Having worked with thousands of people in over 20 years of clinical practice, I can confidently say that there are many other sources of pleasure that you can experience after you start building health-supporting habits. Here are some that my clients commonly report:
- Feeling comfortable in your body, and in tune with its needs.
- Noticing that you’re getting stronger and fitter, and that it’s actually enjoyable to move your body around.
- Having the energy to play with children or grandchildren.
- Enjoying travel more, because you’re not exhausted at the end of the day.
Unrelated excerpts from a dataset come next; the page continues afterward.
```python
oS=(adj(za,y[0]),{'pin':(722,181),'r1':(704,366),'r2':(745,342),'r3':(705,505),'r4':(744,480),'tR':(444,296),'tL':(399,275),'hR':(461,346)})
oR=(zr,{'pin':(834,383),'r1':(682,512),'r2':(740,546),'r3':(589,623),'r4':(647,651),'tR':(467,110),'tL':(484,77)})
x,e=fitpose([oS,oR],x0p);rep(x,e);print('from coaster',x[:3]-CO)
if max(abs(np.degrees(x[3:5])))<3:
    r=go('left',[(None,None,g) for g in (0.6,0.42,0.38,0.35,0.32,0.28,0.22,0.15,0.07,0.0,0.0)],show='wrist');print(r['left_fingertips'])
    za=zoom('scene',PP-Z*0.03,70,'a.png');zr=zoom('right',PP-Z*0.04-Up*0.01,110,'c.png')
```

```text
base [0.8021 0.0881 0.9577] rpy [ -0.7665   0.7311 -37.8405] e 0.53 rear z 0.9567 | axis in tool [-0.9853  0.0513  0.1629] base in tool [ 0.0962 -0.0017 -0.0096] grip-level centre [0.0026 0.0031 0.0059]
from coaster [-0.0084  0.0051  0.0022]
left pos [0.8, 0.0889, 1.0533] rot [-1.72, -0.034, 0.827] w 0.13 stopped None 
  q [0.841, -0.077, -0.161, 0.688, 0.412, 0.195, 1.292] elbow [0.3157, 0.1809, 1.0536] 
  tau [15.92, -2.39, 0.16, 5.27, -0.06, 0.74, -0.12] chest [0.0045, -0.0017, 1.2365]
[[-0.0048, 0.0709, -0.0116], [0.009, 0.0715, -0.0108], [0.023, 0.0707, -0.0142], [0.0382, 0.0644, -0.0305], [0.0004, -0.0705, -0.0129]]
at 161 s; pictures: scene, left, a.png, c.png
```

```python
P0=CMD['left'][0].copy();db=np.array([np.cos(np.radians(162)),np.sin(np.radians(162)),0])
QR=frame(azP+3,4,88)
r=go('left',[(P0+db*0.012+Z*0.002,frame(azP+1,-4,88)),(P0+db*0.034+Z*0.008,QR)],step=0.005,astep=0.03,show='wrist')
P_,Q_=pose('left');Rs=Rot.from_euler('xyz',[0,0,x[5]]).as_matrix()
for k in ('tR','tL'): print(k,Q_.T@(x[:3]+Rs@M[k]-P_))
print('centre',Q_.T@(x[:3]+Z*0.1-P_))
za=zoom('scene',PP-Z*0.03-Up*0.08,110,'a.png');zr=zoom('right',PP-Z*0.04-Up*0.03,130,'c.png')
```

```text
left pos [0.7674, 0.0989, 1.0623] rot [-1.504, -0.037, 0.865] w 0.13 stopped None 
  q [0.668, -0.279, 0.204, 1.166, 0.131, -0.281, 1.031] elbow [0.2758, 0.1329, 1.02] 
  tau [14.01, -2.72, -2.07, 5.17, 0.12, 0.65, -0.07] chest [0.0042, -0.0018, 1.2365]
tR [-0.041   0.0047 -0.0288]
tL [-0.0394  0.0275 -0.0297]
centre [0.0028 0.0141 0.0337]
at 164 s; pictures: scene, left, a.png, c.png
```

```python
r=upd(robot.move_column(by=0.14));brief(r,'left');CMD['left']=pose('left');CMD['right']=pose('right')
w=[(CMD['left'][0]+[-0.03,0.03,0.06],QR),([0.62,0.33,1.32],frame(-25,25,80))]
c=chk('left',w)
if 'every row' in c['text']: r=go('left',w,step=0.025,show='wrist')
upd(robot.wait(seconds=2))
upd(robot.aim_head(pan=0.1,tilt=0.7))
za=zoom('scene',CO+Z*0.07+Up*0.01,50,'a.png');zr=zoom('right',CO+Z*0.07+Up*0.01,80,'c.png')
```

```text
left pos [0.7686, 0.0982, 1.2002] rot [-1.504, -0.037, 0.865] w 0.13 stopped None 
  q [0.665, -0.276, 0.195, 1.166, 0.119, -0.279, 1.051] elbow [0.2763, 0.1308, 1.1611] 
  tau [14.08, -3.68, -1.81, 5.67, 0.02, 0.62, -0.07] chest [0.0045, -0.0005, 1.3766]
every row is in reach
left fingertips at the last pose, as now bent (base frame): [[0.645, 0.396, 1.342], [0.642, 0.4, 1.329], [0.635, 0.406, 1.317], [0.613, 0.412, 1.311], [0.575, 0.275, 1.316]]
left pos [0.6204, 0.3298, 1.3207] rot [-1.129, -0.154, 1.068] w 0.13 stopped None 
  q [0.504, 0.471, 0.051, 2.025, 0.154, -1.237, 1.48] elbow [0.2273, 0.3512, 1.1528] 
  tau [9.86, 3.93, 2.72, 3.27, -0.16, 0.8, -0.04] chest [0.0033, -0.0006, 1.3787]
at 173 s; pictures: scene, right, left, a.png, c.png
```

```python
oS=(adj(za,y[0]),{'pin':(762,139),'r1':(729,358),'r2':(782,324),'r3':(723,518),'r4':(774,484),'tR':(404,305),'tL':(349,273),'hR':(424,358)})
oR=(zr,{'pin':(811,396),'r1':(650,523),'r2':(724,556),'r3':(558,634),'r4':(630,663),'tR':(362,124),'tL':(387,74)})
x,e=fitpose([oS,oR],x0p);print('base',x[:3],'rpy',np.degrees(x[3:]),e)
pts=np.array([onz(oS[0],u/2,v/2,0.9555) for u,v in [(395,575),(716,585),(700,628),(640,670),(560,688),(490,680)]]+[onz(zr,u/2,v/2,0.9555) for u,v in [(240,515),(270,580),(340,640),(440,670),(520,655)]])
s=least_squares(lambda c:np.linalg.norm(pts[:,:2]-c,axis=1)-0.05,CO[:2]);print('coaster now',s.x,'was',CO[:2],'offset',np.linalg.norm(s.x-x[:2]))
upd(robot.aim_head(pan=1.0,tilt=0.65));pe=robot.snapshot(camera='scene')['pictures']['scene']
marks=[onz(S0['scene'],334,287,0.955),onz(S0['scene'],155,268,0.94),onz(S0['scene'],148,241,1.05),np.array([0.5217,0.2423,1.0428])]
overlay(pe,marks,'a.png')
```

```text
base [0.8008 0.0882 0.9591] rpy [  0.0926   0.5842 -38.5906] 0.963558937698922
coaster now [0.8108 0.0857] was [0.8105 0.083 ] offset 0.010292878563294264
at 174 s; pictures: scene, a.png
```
- Being able to wear clothes that you like, rather than clothes that cover you up.
- Having a brighter mood.
- And last but definitely not least, enjoying sex more – partly because you have more energy and body confidence, and partly because of better blood flow to those crucial parts of your anatomy!
I guess you can sum it all up with the saying
“Nothing tastes as good as being healthy feels.”
… although that said, healthy food does taste delicious!
So here’s what I’d like to say to the man who asked me if this way of eating allows cheat days:
The person you’re cheating when you have a cheat day is yourself. Cheat days keep you stuck in the Pleasure Trap, because when you keep ‘teasing’ your taste buds with highly processed foods, you stall your brain’s ability to recalibrate its pleasure response so that you can enjoy healthy food.
And cheat days keep you stuck in the diet mentality – the notion that you have to deprive yourself of dietary pleasure in order to achieve your weight loss goal. How about figuring out new ways to experience pleasure in your life, not just from adapting to healthy food, but from all the positive consequences that flow from this adaptation?